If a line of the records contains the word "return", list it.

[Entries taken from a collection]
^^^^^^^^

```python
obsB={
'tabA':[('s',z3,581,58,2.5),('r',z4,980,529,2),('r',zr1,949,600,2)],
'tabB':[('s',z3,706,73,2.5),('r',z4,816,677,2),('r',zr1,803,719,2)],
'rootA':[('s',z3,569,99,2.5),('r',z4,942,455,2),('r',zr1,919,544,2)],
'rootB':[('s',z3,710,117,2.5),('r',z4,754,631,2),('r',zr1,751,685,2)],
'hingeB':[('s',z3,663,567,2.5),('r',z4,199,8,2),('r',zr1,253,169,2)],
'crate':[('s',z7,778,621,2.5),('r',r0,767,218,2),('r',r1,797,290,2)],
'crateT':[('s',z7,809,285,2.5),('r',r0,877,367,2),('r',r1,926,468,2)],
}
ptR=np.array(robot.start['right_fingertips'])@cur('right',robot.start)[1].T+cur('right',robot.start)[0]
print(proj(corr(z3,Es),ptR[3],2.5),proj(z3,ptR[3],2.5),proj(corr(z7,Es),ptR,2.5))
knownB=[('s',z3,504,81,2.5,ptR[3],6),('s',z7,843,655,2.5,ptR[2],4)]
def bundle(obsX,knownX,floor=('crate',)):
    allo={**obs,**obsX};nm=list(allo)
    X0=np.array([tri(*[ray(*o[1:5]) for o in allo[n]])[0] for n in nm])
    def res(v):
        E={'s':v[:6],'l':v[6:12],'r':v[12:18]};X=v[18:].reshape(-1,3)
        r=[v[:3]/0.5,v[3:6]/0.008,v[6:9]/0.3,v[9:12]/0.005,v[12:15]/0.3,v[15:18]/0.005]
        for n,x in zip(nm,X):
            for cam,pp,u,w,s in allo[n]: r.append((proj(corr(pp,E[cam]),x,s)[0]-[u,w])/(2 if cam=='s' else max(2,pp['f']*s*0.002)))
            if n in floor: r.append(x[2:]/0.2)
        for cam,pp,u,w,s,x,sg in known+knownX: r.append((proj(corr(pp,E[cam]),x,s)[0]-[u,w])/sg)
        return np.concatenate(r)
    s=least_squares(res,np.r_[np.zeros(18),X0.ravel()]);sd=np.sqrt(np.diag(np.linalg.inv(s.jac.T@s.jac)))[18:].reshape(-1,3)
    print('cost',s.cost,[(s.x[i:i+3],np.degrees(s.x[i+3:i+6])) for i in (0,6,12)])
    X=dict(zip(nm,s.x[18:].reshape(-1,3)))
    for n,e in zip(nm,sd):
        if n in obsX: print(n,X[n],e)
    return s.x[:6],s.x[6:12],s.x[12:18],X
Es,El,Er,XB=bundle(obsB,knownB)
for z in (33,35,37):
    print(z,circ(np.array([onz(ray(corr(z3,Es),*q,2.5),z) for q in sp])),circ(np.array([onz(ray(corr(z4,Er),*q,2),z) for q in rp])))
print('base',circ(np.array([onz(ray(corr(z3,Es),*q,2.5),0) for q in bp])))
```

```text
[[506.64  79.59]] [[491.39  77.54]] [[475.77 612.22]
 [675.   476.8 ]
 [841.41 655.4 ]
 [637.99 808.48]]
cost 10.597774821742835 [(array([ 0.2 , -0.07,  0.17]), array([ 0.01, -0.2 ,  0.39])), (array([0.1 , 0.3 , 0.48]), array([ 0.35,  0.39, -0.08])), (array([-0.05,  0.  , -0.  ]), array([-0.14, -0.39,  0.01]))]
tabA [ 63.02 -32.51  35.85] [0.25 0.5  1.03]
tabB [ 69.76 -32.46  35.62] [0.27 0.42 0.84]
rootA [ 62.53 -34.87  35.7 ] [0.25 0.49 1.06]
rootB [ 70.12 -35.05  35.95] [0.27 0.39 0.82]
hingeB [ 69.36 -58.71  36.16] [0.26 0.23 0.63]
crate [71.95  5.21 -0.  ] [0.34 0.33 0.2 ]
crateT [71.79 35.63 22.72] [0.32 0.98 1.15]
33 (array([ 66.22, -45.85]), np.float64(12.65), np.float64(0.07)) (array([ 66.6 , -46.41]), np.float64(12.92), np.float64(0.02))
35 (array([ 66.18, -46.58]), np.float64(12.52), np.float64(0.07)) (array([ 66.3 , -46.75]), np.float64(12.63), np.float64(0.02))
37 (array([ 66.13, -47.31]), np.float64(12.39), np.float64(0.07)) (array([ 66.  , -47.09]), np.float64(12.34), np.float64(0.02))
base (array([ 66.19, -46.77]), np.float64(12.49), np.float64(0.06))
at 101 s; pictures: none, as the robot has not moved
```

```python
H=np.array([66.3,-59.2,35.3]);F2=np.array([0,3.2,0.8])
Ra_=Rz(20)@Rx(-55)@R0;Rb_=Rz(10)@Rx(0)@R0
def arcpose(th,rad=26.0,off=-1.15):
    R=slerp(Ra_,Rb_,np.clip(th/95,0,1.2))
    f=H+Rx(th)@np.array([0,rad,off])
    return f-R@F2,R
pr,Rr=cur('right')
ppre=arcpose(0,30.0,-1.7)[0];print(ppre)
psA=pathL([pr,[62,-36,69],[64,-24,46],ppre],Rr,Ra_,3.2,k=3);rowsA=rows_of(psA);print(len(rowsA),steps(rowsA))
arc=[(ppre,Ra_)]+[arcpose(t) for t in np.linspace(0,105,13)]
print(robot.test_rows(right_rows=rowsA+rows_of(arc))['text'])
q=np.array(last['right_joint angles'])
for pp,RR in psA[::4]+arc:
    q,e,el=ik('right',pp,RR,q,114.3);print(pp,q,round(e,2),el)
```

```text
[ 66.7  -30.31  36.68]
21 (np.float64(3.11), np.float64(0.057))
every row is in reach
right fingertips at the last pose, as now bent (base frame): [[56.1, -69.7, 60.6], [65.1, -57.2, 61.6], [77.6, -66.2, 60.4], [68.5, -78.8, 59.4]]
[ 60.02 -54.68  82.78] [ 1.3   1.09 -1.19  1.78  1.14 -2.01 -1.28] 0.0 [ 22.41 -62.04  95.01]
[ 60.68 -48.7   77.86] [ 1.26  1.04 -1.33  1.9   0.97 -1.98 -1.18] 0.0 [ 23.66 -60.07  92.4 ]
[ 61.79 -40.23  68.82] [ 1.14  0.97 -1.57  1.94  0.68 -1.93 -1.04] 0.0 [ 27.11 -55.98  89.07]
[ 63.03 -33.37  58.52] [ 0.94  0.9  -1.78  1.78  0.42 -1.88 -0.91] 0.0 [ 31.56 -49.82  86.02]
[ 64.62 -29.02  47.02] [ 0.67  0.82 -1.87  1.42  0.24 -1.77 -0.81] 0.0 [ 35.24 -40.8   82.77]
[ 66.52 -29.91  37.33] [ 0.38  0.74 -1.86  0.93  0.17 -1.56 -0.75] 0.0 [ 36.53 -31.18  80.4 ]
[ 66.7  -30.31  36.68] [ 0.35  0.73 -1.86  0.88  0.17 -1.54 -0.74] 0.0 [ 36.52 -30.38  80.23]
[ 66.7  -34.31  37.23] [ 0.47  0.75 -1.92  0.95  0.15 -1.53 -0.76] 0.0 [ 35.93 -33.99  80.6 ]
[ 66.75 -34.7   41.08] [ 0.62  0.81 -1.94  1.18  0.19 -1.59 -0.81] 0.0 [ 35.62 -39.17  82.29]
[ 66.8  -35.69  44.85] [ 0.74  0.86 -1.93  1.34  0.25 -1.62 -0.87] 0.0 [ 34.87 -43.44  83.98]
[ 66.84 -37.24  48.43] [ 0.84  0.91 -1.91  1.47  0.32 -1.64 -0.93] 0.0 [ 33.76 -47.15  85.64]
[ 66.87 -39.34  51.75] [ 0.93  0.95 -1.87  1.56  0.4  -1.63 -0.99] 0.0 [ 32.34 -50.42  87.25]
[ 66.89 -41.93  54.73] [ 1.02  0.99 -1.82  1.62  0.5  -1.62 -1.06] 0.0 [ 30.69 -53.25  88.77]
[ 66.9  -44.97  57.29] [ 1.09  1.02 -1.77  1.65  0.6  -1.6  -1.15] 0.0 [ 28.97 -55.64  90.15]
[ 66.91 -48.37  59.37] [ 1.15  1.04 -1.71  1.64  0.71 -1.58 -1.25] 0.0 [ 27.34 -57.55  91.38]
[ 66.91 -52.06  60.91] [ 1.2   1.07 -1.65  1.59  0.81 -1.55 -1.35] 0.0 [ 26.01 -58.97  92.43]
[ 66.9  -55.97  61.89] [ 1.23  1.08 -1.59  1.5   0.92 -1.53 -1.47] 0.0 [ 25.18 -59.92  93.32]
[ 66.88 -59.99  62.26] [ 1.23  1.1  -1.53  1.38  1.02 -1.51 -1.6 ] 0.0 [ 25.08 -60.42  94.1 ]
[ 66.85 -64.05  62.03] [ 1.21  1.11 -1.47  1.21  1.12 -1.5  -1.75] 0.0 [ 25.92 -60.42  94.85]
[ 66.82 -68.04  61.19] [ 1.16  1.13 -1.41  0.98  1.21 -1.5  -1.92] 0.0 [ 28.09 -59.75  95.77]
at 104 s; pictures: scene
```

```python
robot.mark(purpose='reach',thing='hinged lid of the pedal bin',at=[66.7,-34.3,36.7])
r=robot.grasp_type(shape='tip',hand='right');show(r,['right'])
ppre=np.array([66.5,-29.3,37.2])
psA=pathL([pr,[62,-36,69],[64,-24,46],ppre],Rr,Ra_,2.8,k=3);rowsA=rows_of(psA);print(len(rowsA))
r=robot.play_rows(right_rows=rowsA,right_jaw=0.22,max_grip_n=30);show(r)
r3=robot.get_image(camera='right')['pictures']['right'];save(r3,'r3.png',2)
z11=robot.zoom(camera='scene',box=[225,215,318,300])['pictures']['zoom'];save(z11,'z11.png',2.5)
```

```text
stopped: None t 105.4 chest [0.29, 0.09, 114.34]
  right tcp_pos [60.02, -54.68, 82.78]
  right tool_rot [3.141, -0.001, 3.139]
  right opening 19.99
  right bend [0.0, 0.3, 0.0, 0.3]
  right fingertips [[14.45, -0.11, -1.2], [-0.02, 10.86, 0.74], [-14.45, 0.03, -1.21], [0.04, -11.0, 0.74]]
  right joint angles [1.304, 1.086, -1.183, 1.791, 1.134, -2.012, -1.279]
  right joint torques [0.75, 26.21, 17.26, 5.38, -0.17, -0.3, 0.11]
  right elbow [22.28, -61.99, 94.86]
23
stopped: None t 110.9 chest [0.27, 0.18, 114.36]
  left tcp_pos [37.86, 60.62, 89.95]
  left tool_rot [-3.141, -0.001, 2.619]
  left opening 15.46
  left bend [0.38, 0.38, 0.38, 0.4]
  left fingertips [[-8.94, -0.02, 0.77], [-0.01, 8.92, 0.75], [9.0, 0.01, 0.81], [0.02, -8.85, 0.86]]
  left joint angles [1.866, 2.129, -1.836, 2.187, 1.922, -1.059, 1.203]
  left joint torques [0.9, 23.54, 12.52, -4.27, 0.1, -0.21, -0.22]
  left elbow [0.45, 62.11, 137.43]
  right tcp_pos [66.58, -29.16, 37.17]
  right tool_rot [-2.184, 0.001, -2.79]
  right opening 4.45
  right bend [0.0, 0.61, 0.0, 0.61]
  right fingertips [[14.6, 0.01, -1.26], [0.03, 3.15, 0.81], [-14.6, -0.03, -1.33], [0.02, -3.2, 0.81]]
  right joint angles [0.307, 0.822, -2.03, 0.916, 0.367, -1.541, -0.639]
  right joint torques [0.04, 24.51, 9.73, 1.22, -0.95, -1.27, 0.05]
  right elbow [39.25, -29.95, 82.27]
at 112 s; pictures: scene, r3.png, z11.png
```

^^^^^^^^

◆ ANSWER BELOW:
        return np.concatenate(r)
    return s.x[:6],s.x[6:12],s.x[12:18],X
    return f-R@F2,R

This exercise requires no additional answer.